52. Considerando la generosidad de Dios en Oceanía y su infinito amor a los pueblos que la habitan, ¿cómo podríamos dejar de dar gracias a aquél del que toda cosa buena procede? Y, entre todos estos dones, ¿cómo podríamos dejar de alabarle de especial manera por el insondable tesoro de la fe y la llamada a la misión que ello implica? Hemos depositado nuestra confianza en Cristo, y es su palabra la que hemos sido llamados a proponer en las situaciones concretas de nuestro tiempo y de nuestras culturas. La Asamblea Especial para Oceanía ha proporcionado muchas directrices y sugerencias que las Iglesias del continente deberán asumir para cumplir la parte que les corresponde en la obra de la nueva evangelización. Ante cualquier dificultad, estamos llamados a esa tarea por el Resucitado, que ordenó a Pedro y a los Apóstoles: «Rema mar adentro y echad las redes para pescar» (Lc 5, 4). La fe en Jesús nos enseña que nuestra esperanza no resulta vana y que podemos decir con Pedro: «Por tu palabra, echaré las redes» (Lc 5, 5). El resultado es asombroso: «Hicieron una redada de peces tan grande, que reventaba la red» (Lc 5, 6). Aunque las aguas de Oceanía son abundantes, amplias y profundas, la Iglesia en Oceanía no puede dejar de caminar gozosa y confiada con Cristo, anunciando su verdad y viviendo su vida. ¡Ha llegado la hora de la gran pesca!

CONCLUSIÓN

María, Madre nuestra

53 Al concluir la presente Exhortación apostólica, os invito a dirigiros conmigo a la Virgen María, Madre de Jesús y Madre de la Iglesia, profundamente venerada en toda Oceanía. Tanto los misioneros como los inmigrantes llevaron consigo una intensa devoción a ella como parte integrante de su fe católica; desde entonces, los fieles de Oceanía no han dejado jamás de mostrar su gran amor a María[176]. La Virgen se ha revelado una maravillosa auxiliadora en todos los esfuerzos de la Iglesia encaminados a la predicación y a la enseñanza del Evangelio en el mundo del Pacífico. En las actuales circunstancias, ella no está menos presente en la Iglesia de cuanto lo estuviera en Pentecostés, reunida en oración con los Apóstoles (cf. Hch 1, 14). Con su intercesión y presencia, sustentará con toda seguridad la nueva evangelización tal y como hizo con la primera. En los tiempos de dificultad y dolor, María ha sido refugio seguro para quienes buscaban paz y consolación. En iglesias, ermitas y casas, la imagen de María recuerda a las personas su amorosa presencia y materna protección. En algunas zonas de la región del Pacífico es venerada de especial manera bajo la advocación de Auxilio de los Cristianos, y los obispos la han proclamado patrona de Oceanía bajo el título de Nuestra Señora de la Paz.

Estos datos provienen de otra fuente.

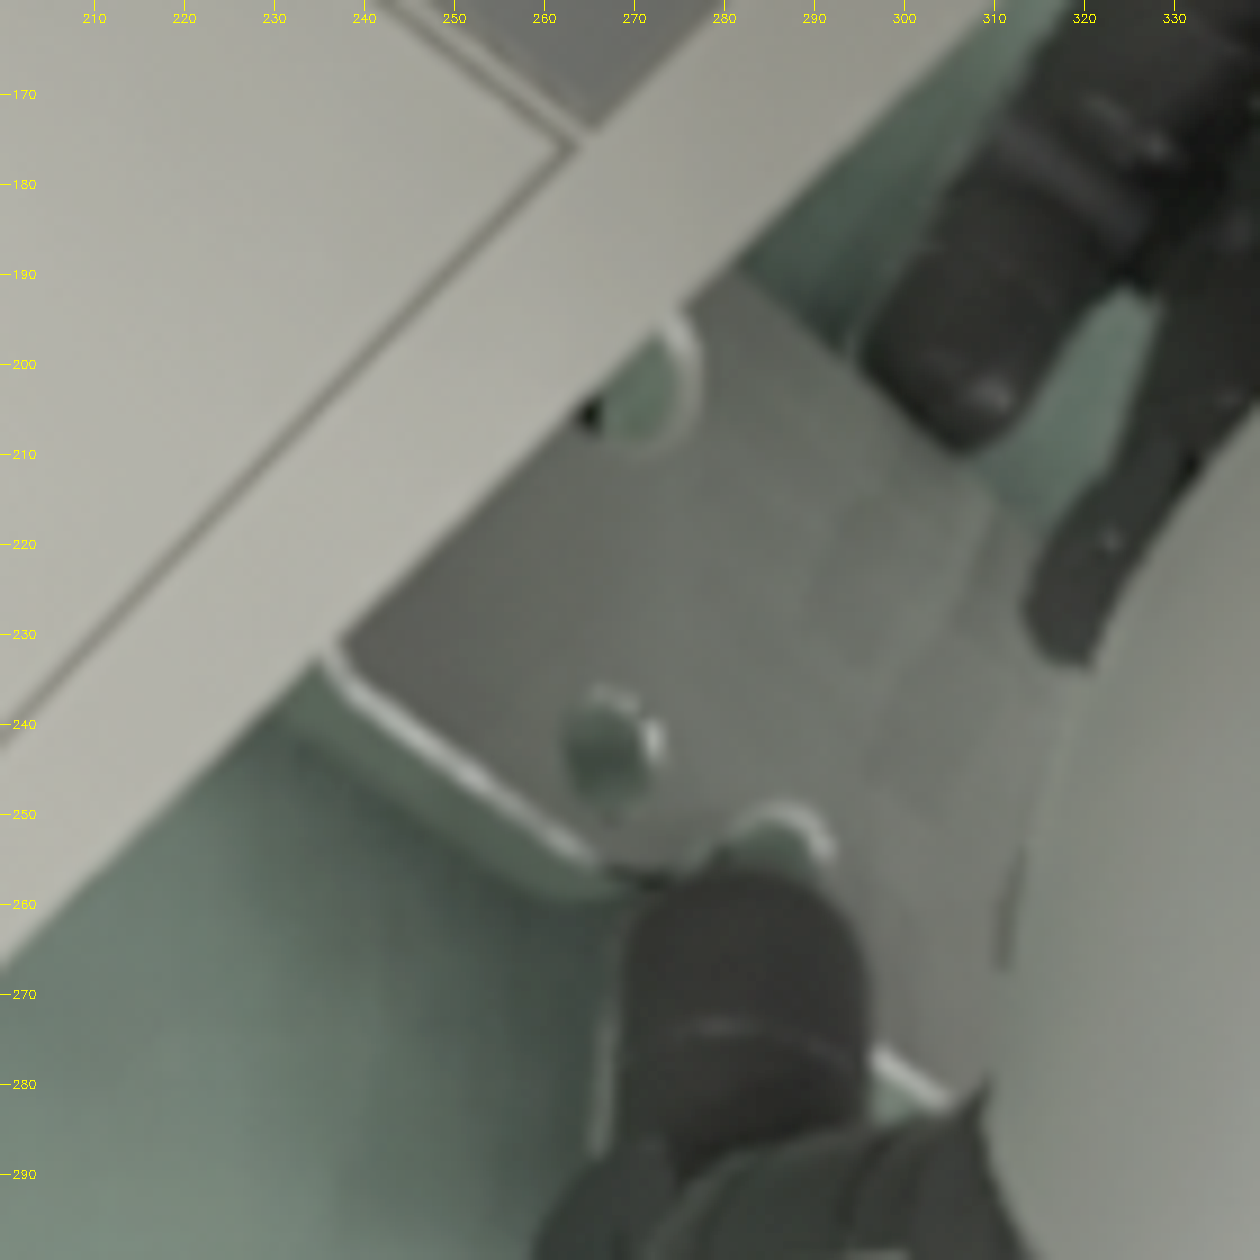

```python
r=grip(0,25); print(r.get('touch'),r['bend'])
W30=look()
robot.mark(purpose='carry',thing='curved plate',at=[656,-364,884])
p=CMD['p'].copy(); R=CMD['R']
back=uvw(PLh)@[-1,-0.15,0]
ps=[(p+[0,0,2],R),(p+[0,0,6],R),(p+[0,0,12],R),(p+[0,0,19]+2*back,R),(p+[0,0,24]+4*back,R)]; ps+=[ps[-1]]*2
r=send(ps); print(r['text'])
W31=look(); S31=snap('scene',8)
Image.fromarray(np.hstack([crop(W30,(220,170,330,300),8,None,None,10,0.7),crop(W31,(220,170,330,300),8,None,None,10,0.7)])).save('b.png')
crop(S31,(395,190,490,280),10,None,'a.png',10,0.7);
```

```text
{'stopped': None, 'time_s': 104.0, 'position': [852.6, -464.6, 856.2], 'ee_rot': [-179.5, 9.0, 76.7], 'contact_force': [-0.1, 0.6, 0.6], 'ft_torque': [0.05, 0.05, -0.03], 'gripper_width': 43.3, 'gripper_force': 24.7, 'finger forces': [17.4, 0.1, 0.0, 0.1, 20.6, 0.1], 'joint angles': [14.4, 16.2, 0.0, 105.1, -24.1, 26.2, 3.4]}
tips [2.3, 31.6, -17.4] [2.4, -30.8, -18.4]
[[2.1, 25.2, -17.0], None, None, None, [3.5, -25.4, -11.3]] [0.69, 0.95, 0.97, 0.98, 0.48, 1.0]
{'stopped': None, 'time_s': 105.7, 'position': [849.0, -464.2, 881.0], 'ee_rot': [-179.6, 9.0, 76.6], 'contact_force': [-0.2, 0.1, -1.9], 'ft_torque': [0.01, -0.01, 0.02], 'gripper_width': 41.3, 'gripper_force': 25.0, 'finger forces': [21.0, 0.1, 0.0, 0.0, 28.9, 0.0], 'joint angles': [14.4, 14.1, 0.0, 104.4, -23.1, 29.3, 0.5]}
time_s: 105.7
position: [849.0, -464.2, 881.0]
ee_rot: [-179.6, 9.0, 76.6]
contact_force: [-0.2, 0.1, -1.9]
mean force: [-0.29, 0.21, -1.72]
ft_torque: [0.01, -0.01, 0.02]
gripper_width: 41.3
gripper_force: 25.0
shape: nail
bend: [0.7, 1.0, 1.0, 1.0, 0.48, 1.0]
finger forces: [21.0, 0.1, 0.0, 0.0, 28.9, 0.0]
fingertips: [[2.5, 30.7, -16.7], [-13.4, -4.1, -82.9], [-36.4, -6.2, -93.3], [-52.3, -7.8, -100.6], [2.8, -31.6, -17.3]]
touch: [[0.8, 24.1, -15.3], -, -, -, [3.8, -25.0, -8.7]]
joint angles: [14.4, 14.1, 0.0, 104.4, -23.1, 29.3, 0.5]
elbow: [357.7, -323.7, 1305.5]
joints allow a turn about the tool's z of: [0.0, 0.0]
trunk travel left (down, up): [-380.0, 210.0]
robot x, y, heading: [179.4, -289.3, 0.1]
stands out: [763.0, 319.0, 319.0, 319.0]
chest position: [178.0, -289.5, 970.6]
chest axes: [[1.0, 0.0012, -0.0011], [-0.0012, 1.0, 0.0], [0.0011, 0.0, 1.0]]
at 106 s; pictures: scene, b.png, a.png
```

En Cristo Jesús, a quien ella alimentó en su vientre, nació un mundo nuevo en el que la justicia y la misericordia se unen, un mundo de libertad y de paz. En la cruz y en la resurrección de Cristo, Dios reconcilió consigo el mundo y proclamó al Señor Jesús Príncipe de la Paz para todo tiempo y lugar. Que María, Regina Pacis, ayude a los pueblos de Oceanía a conocer esta paz y a compartirla con los demás. Que en los albores del tercer milenio la justicia auténtica y la armonía plena sean el don de Dios a Oceanía y a todas las naciones del mundo[177].

Agradecido por la merced de esta Asamblea Especial, encomiendo todos los pueblos de Oceanía a la materna protección de la Bienaventurada Virgen, confiando plenamente en que su oído es oído que siempre escucha; su corazón, corazón que siempre acoge; su oración, oración que jamás se ve defraudada.

Oración

María, Auxilio de los Cristianos, en nuestras necesidades a ti nos dirigimos
con ojos de amor, manos libres y corazón ardiente.
A ti nos dirigimos para poder ver a tu Hijo, nuestro Señor.
Levantamos las manos para recibir el Pan de la Vida.
Abrimos de par en par los corazones para recibir al Príncipe de la Paz.
Madre de la Iglesia: tus hijos e hijas te dan gracias
por tu palabra fiable que resuena a lo largo de los siglos,
elevándose desde un alma vacía colmada por la gracia,
preparada por Dios para acoger a la Palabra dada al mundo,
para que el mundo mismo pueda renacer.
En ti el Reino de Dios ya alborea,
reino de gracia y paz, de amor y justicia, surgido de las profundidades de la Palabra hecha carne.
La Iglesia en todo el mundo a ti se une en alabar a aquél
cuya misericordia se extiende de generación en generación.

Stella maris, luz de todo océano y Señora de las profundidades:
guía a los pueblos de Oceanía por todo mar oscuro y tempestuoso,
para que arriben al puerto de la paz y de la luz
preparado en aquél que serenó las aguas.
Protege a todos tus hijos de todo mal,
porque altas son las olas y estamos lejos de casa.
Mientras nos aventuramos por los océanos del mundo
y atravesamos los desiertos de nuestro tiempo,
muéstranos, María, al Fruto de tu vientre,
que sin el Hijo tuyo perecemos.
Ruega para que jamás desfallezcamos a lo largo del camino,
para que en el corazón y en el ánimo, con palabras y hechos,
los días de borrasca y los días de bonanza,
podamos siempre dirigirnos a Cristo y decirle:
«¿Quién será éste al que hasta el mar y el viento así obedecen?».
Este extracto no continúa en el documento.